Plaintiffs bring the following claims against FEMA: (1) a request for relief under 28 U.S.C. §§ 2201, 2202 and a judgment by the Court that the defendants are obligated to pay their insurance claim in full; (2) breach of contract; (3) negligence; (4) breach of fiduciary duty; (5) aiding and abetting a breach of fiduciary duty; (6) unjust enrichment by FEMA; (7) promissory estoppel; (8) respondent superior and vicarious liability by agents and employees of FEMA; (9) intentional infliction of emotional distress; (10) negligent infliction of emotional distress; (11) breach of express and implied covenants; and (12) equitable estoppel.
FEMA now moves to dismiss plaintiffs' claims against it for lack of subject matter jurisdiction pursuant to Federal Rule of Civil Procedure 12(b)(1), because sovereign immunity shields federal agencies from suit and FEMA has not waived its immunity, and for failure to state a claim upon which relief can be granted pursuant to Federal Rule of Civil Procedure 12(b)(6) because: (1) plaintiffs failed to exhaust administrative remedies under the Federal Tort Claims Act ("FTCA");
The following facts are taken from the complaint, and are not findings of fact by the Court. Instead, the Court will assume the facts to be true and, for purposes of the pending motion to dismiss, will construe them in a light most favorable to the plaintiff, the non-moving party. The Court also considers the exhibits and affidavits attached to the parties' moving papers for purposes of considering FEMA's motion under Rule 12(b)(1).
Congress passed the National Flood Insurance Act ("NFIA") in 1968, codified at 42 U.S.C. § 4001 et seq., with the purpose of instituting "a reasonable method of sharing the risk of flood losses" by subsidizing flood insurance through private insurers. 42 U.S.C. §§ 4001(a)-(b). NFIA established the National Flood Insurance Program ("NFIP"), which is "administered by [FEMA and] supported by the federal treasury, which pays for claims that exceed the revenues collected by private insurers from flood insurance premiums." Palmieri v. Allstate Ins. Co., 445 F.3d 179, 183 (2d Cir.2006). The NFIP includes two separate types of government-financed flood insurance. Under the first, known as the "Direct program" or the "Government program," NFIP policyholders are insured directly by FEMA. In the Direct program, "the government `run[s] the NFIP itself — offering federally underwritten policies — with the potential for administrative assistance from private insurers.'" Id. at 183 (quoting Downey v. State Farm Fire & Cas. Co., 266 F.3d 675, 678 (7th Cir.2001)) (citing 42 U.S.C. §§ 4071-4072). Under the second program (the "WYO program"), which is authorized under 42 U.S.C. § 4081(a), NFIP policyholders are insured by participating WYO companies. "Although FEMA may issue policies directly under the Government Program, `more than 90% are written by WYO companies.'" Id. (quoting C.E.R. 1988, Inc. v. Aetna Cas. and Surety Co., 386 F.3d 263, 267 (3d Cir.2004)).

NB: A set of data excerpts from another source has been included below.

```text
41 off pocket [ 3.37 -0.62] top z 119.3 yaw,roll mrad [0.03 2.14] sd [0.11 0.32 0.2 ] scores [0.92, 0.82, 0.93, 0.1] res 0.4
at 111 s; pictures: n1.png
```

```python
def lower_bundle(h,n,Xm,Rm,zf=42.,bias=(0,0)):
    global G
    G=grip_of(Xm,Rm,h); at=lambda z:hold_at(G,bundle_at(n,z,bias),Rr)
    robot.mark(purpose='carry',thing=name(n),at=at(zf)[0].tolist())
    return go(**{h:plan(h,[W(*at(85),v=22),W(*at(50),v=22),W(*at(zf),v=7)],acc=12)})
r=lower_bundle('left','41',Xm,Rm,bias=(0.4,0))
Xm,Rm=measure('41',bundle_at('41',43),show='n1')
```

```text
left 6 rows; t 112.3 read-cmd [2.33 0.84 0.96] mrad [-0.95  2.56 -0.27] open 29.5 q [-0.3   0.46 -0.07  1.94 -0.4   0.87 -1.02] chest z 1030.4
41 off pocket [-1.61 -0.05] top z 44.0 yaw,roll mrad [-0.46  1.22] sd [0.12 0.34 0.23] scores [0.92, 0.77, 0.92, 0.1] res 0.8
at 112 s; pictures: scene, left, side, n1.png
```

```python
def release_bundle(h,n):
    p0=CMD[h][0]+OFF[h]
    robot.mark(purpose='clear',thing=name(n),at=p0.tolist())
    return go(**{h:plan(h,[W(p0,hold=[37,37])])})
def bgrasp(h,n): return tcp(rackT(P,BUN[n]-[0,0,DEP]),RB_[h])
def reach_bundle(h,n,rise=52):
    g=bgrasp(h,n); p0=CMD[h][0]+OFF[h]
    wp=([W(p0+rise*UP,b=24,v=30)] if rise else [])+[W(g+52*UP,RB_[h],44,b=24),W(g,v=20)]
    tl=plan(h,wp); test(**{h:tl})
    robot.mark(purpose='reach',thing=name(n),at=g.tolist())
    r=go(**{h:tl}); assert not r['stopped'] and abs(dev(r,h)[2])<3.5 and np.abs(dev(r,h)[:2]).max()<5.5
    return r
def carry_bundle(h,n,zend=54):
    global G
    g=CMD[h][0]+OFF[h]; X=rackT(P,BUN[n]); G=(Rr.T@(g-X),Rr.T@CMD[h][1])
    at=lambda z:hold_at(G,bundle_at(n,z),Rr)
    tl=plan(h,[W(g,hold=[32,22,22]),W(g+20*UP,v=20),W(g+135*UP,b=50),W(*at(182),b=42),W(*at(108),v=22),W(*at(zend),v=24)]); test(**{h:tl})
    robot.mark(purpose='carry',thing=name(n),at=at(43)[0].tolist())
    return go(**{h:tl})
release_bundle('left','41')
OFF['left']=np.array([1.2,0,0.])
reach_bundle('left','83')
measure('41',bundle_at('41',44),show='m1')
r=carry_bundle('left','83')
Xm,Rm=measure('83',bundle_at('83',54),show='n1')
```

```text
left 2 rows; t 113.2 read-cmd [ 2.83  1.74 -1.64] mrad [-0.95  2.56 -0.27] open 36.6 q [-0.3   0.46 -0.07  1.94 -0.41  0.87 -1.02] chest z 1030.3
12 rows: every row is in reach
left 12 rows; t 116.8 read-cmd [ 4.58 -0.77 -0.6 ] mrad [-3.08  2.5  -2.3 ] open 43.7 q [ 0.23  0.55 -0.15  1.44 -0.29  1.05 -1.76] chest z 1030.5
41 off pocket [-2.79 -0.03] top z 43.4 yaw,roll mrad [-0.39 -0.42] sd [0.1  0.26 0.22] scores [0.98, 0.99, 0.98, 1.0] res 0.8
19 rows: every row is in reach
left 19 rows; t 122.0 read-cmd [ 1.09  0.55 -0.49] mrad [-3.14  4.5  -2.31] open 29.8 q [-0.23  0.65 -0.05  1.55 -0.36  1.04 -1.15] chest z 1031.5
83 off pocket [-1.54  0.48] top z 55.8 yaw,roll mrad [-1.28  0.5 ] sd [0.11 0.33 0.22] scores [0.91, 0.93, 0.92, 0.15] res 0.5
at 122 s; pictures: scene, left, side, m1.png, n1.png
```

Under the terms of the WYO program the "Federal Insurance Administrator will enter into arrangements with [WYO] companies whereby the Federal Government will be a guarantor in which the primary relationship between the WYO Company and the Federal Government will be one of a fiduciary nature, i.e., to assure that any taxpayer funds are accounted for and appropriately expended." 44 C.F.R. § 62.23(f); see also C.E.R. 1988, 386 F.3d at 267 (noting that the WYO "private insurers may act as fiscal agents of the United States, but they are not general agents. Thus they must strictly enforce the provisions set out by FEMA and may vary the terms of a Policy only with the express written consent of the Federal Insurance Administrator.") (internal citations and quotations omitted).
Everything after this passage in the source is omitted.